Before the bridge, the island was reached by a scheduled, year-round ferry across the channel here. That service ended when the bridge opened, but it isn’t the whole ferry story: a separate seasonal car ferry still runs from Knightstown, at the island’s northern end, to Reenard Point on the mainland, from April to October. So if you want the old experience of arriving by boat, you still can – just not at Portmagee.

What’s across the bridge

The bridge drops you at the south end of Valentia, with the road looping north past the island’s headline sights. If you only have time for one, make it Geokaun for the view.
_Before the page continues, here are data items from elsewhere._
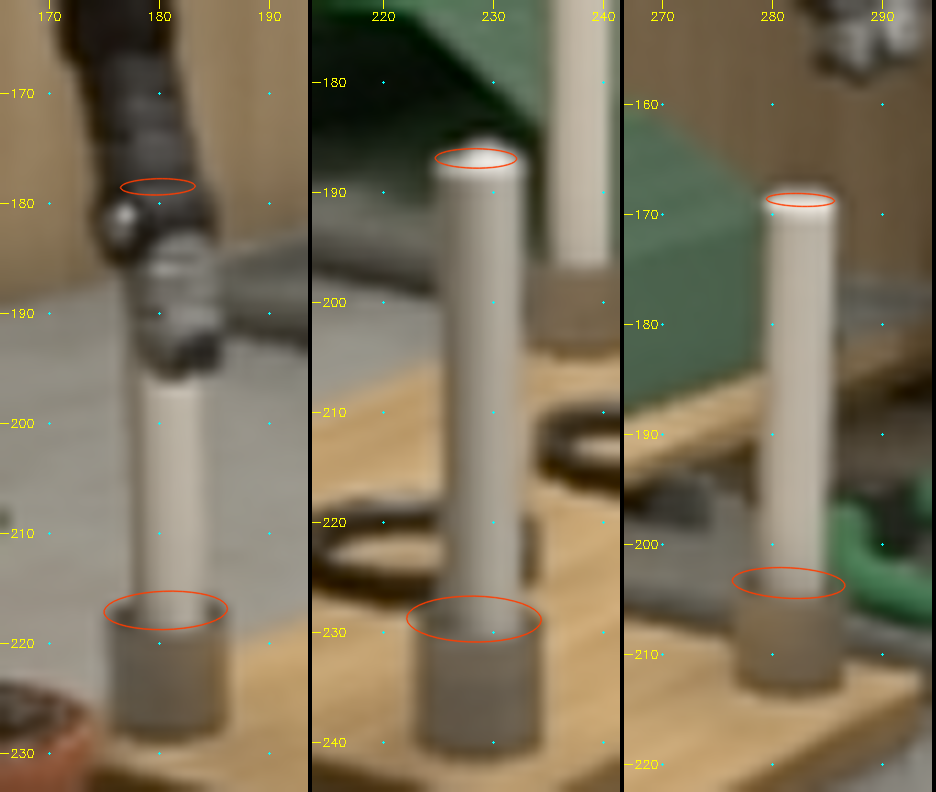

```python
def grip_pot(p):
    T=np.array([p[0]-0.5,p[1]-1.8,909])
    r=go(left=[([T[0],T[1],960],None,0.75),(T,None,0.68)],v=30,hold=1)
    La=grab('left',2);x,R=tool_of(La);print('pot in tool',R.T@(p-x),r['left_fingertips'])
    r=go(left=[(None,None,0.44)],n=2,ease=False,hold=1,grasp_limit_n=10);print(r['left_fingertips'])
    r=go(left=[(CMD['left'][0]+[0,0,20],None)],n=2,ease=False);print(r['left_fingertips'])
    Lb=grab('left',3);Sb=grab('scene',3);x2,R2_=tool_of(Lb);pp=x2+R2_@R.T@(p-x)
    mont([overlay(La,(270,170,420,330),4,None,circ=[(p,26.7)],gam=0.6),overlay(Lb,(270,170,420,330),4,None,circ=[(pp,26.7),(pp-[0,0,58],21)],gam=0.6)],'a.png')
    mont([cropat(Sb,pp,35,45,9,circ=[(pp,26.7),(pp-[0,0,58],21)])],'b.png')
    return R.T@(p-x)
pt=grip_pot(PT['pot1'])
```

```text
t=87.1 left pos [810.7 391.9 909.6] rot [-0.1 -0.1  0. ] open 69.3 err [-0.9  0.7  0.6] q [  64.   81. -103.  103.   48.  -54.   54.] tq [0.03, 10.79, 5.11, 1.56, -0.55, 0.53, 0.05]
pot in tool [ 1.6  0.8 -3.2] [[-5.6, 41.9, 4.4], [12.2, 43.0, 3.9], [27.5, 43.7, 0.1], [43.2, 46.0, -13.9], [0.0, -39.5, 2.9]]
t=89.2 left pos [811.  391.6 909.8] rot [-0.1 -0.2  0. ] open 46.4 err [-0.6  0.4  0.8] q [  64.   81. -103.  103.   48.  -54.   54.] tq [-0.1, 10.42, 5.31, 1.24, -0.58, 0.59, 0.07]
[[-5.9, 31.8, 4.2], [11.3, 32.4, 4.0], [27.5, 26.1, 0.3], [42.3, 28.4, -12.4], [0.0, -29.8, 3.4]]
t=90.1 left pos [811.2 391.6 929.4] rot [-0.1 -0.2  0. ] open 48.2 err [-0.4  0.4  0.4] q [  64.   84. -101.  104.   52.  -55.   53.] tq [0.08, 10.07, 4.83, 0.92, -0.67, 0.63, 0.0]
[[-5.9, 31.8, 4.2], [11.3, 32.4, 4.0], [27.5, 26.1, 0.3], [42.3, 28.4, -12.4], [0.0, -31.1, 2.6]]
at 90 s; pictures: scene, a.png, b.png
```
  • Geokaun Mountain and cliffs – A short, steep drive (small entry fee at the gate) to the island’s highest point, with views over the Atlantic, the Dingle Peninsula and the Skelligs. It’s the most accessible high cliff viewpoint on the island; you can drive most of the way or walk the path up.
  • Valentia slate quarry – Guided tours of a cavern hewn out for slate that roofed, among other buildings, the Palace of Westminster and the Paris Opera House. A Marian grotto now sits in one of the old worked-out chambers.
  • Trans-Atlantic Cable station – Near the north of the island, this is where the first lasting transatlantic telegraph cable came ashore in 1866, briefly making a remote Kerry headland one of the most connected places on earth.
  • Tetrapod trackway – On the north coast, a set of footprints pressed into rock around 385 million years ago by one of the first vertebrates to walk on land – among the oldest such trackways known anywhere, and free to visit.

Skellig boat tours

Portmagee, on the mainland side of the bridge, is the main departure point for boat trips to Skellig Michael, the monastic island made famous well beyond Ireland by Star Wars. Landings depend entirely on the swell and wind, sell out far ahead, and are cancelled often – book early and treat any trip as weather-permitting.

Walking and cycling

Valentia is small enough to take on foot or by bike. The path up Geokaun is a steadier alternative to the summit road, and the quiet lanes north toward Knightstown give plenty of pull-offs down to small beaches and tidal pools. There’s no waymarked long-distance trail starting at the bridge itself, but the island roads are wide and well surfaced, and suit casual cyclists who’d rather stay on tarmac. Check the tide before you drop onto any low coastal path – the Atlantic comes in fast here.

Practical Information

ItemDetails
Opening hoursOpen 24 hours – the bridge is a public road and does not close for visitors.
AdmissionFree to cross. (Separate attractions such as Geokaun Mountain charge entry fees.)
ParkingA small layby near the Portmagee end takes a few cars for photos; for longer stops use the village pier car park or the island’s own car parks.
AccessibilityThe bridge carries vehicles and pedestrians on a level, paved deck, but the climb to Geokaun and most coastal paths are not wheelchair accessible.

Getting there

The bridge is reached on the R565 through Portmagee. From Cahersiveen, follow the N70 and turn onto the R565 for Portmagee; the bridge is just past the village. From Killarney it’s roughly 75 to 90 minutes via Killorglin and Cahersiveen. There’s no longer a car ferry at Portmagee – the bridge replaced it – but remember the seasonal Knightstown–Reenard ferry if you’re approaching the island from the Cahersiveen side in summer.

Nearby

Portmagee has a few pubs, cafés and a shop, and is the sensible place to fuel up and stock up before crossing. The Skellig Ring and the Kerry Cliffs are minutes away on the mainland side. Cross early to beat the midday tour buses, and give yourself a full day on the island – between the quarry, the cable station and Geokaun, it fills one comfortably.